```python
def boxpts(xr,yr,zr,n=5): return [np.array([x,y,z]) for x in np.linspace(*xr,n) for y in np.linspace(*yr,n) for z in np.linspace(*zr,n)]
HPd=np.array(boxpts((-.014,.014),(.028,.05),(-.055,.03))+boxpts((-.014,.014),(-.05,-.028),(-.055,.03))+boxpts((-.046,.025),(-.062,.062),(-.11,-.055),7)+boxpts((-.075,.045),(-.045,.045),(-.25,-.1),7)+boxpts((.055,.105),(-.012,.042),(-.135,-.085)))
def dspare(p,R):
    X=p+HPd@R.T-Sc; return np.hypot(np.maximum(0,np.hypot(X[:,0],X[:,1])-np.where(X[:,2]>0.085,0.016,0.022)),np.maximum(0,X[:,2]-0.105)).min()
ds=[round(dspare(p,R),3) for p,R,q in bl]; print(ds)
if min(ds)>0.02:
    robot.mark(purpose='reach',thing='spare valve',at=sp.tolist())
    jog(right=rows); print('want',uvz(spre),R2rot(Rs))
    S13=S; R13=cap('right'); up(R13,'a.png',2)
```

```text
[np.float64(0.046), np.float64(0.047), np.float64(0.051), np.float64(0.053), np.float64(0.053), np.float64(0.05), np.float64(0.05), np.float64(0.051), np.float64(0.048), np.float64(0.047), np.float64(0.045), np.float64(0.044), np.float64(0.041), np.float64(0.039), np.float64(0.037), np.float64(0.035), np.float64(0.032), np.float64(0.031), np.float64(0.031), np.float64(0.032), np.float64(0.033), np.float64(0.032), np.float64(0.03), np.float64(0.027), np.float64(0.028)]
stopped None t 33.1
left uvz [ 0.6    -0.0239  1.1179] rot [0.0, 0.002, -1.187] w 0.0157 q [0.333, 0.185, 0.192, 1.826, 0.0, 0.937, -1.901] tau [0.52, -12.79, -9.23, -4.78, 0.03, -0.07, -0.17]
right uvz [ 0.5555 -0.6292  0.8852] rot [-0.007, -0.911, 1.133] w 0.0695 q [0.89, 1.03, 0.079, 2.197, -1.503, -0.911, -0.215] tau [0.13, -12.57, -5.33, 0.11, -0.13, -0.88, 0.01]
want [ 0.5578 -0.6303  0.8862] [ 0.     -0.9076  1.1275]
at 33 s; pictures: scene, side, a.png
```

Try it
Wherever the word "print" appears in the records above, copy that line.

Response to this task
ds=[round(dspare(p,R),3) for p,R,q in bl]; print(ds)
    jog(right=rows); print('want',uvz(spre),R2rot(Rs))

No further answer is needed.